Посреди дороги, разговаривая с дежурным, стоял невысокий молодой шофер в промасленном ватнике, с зеленой плащ-палаткой в руке.
— Кого ждете? — спросил я и шумно перевел дыхание.
Шофер улыбнулся.
— Тут одного бойца… Крестного отца, можно сказать… Он в плащ-палаточку ребенка принимал. — Шофер переглянулся с дежурным, и оба весело подмигнули друг другу. — Вот решил завезти. Имущество все же казенное. Попасть может!..
— Это же мой Артамонов! Он в моем отделении! — радостно крикнул я.
— Ну, ему и передайте!
Шофер торжественно вручил мне плащ-палатку, залез в кабину и, развернув машину, уехал.

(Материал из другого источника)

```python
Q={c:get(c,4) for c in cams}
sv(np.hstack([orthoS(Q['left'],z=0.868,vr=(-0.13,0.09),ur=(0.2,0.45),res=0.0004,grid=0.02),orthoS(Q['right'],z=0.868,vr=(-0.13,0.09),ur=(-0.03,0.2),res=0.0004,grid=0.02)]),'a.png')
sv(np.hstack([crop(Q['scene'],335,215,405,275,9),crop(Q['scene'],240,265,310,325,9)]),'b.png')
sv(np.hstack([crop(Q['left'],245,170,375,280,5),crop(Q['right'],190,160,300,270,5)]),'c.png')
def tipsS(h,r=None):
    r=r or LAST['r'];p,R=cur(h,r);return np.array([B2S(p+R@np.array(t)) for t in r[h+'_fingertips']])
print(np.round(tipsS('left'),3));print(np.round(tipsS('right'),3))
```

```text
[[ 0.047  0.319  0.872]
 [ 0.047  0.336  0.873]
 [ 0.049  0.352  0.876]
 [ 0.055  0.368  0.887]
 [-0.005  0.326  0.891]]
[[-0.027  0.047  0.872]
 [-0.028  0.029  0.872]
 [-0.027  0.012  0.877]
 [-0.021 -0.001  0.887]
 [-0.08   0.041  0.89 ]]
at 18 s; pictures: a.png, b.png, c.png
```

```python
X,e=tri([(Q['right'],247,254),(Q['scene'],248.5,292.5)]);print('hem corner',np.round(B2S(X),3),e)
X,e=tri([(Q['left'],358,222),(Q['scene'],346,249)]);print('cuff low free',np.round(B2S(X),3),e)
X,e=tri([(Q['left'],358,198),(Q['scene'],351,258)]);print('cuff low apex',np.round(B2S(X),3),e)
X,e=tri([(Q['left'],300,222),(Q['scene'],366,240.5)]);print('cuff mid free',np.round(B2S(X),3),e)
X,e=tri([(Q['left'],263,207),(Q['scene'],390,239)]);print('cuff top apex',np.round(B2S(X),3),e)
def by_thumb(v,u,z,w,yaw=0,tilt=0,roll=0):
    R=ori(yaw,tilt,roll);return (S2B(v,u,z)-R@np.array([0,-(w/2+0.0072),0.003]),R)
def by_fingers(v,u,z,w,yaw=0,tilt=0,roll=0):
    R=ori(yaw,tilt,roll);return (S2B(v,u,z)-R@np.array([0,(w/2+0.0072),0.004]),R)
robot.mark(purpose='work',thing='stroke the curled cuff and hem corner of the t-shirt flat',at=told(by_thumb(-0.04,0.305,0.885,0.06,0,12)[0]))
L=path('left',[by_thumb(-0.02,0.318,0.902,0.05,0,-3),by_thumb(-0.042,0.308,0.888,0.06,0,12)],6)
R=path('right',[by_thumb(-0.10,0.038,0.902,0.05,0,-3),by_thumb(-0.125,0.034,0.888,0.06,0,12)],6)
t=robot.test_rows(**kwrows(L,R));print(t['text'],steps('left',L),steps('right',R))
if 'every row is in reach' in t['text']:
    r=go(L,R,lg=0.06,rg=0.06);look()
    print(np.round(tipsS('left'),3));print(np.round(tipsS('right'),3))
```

Когда я вернулся, Артамонов все еще сидел на скамейке, орудуя иголкой с ниткой. Я бросил плащ-палатку к его ногам.
— Возьми!..
Он взглянул на нее, даже потрогал, потом поднял на меня необыкновенно счастливые глаза. Таких я, кажется, еще никогда не видел!..
Стажировка подходит к концу. Скоро вернется Козлов, и я сдам ему отделение.
Но жизнь пока идет своим чередом.
Со всеми бойцами у меня установились ровные отношения. Только Северцев липнет, старается услужить, каждое приказание, как говорится, ловит на лету.
И надо же случиться, что именно он дважды опоздал в строй. У меня чесались руки его проучить.
После вечерней поверки приказал отделению остаться на месте, скомандовал «смирно» и объявил Северцеву выговор за систематическое опоздание в строй.
Я видел, как посерело его лицо, как жалко опустились плечи, он глотнул воздух и обвел языком сухие губы. В этот момент мне даже стало его жаль.
Когда я скомандовал «разойдись», Артамонов вдруг обнял Северцева за плечи.
— Не унывай! — усмехнулся он. — Козлов вернется, взыскание снимет.
Северцев зло толкнул его локтем и побежал в палатку.
А через три дня, накануне последнего дня стажировки, вернулся Козлов. Он переступил порог палатки, загорелый, отдохнувший.
— Здорово, хлопцы! — весело крикнул он и оглядел всех сверлящим, испытующим взглядом.